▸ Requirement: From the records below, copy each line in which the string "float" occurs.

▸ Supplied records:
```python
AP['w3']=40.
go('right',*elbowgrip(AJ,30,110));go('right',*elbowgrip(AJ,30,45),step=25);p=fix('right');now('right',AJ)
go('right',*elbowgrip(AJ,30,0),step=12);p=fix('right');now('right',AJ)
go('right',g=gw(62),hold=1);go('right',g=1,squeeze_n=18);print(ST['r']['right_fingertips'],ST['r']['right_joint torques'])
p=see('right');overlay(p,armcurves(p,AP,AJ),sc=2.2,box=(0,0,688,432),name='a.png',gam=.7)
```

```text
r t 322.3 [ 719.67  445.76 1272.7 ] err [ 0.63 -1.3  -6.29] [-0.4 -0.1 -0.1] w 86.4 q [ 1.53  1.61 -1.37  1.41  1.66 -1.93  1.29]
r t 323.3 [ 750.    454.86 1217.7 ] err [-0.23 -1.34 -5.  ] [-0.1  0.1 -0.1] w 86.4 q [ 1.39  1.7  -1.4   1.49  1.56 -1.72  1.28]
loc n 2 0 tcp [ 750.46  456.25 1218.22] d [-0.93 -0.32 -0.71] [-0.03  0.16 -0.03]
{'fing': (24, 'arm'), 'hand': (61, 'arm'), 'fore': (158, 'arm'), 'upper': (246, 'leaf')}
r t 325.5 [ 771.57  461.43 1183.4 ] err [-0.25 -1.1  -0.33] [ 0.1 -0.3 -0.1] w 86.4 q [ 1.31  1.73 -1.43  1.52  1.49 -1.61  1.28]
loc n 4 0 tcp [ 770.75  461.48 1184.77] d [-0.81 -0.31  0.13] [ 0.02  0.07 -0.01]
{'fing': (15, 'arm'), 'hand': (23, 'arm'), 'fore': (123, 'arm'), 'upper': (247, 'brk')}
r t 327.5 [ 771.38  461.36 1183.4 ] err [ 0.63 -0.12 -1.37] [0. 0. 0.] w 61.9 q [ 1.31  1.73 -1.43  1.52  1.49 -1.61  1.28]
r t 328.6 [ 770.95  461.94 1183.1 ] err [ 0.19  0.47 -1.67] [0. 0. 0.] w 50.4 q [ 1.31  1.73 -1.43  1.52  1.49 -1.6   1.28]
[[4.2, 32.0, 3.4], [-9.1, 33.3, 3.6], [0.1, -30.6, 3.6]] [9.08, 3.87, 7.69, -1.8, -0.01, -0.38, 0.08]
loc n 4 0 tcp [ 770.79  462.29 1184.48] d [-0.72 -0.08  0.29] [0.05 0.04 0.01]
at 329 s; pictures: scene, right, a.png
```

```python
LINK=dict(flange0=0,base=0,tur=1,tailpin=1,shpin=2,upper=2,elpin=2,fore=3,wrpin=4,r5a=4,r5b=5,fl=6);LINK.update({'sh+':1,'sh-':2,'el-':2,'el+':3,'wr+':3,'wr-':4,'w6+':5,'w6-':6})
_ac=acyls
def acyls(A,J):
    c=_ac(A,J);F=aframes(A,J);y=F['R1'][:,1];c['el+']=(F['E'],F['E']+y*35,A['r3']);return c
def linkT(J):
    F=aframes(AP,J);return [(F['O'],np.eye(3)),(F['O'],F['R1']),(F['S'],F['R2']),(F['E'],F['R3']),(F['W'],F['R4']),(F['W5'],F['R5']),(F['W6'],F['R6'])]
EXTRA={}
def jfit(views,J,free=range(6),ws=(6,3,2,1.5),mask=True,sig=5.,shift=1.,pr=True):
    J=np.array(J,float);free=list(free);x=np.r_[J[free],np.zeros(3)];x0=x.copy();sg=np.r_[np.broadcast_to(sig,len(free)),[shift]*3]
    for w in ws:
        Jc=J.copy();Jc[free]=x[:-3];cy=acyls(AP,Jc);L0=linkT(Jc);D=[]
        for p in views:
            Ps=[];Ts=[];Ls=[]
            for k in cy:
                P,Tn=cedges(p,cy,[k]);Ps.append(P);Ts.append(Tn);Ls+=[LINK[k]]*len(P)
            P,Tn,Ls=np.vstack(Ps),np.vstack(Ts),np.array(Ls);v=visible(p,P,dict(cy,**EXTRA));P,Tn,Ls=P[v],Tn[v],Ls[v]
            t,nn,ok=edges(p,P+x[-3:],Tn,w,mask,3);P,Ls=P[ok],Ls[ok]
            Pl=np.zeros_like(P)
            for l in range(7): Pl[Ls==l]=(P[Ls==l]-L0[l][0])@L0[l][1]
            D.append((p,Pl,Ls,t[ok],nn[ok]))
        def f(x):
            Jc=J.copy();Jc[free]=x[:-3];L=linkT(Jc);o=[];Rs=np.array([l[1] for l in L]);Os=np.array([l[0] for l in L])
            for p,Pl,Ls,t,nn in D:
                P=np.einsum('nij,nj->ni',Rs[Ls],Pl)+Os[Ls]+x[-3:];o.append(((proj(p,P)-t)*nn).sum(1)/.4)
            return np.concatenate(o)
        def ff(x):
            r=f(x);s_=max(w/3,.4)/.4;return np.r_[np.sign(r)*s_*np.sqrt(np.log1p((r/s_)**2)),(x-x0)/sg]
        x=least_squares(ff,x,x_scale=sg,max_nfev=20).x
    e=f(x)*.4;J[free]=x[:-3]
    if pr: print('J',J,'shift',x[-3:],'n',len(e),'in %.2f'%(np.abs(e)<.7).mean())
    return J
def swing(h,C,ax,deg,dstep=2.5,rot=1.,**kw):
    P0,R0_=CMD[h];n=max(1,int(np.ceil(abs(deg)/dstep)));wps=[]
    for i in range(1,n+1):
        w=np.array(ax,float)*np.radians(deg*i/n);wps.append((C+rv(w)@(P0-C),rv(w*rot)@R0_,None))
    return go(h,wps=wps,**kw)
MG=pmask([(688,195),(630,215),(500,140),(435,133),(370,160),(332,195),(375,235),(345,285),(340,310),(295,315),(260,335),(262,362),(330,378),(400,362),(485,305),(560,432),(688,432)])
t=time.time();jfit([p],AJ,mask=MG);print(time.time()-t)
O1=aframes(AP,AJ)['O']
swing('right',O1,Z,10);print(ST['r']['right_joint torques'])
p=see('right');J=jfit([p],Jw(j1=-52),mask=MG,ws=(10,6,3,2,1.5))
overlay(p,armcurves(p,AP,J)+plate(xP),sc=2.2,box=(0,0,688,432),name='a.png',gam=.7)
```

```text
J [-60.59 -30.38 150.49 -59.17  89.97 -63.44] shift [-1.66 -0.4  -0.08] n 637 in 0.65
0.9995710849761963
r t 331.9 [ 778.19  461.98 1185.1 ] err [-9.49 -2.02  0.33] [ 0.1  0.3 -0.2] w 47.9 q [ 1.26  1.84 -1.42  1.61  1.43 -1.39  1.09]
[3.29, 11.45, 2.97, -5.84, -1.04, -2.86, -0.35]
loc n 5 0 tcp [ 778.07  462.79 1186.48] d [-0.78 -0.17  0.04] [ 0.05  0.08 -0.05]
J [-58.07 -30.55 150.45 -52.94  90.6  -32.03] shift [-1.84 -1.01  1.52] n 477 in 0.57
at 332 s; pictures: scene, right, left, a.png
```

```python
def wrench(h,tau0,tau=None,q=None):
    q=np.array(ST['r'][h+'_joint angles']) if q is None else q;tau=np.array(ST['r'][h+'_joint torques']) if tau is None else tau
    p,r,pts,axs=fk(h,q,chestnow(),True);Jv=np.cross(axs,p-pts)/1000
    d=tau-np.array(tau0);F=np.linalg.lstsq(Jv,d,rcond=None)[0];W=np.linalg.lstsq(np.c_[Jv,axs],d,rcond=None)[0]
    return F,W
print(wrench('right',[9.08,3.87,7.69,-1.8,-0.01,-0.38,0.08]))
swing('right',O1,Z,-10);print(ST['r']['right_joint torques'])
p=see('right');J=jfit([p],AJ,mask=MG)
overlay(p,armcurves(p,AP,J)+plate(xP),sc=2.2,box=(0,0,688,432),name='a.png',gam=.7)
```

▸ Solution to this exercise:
    J=np.array(J,float);free=list(free);x=np.r_[J[free],np.zeros(3)];x0=x.copy();sg=np.r_[np.broadcast_to(sig,len(free)),[shift]*3]
        w=np.array(ax,float)*np.radians(deg*i/n);wps.append((C+rv(w)@(P0-C),rv(w*rot)@R0_,None))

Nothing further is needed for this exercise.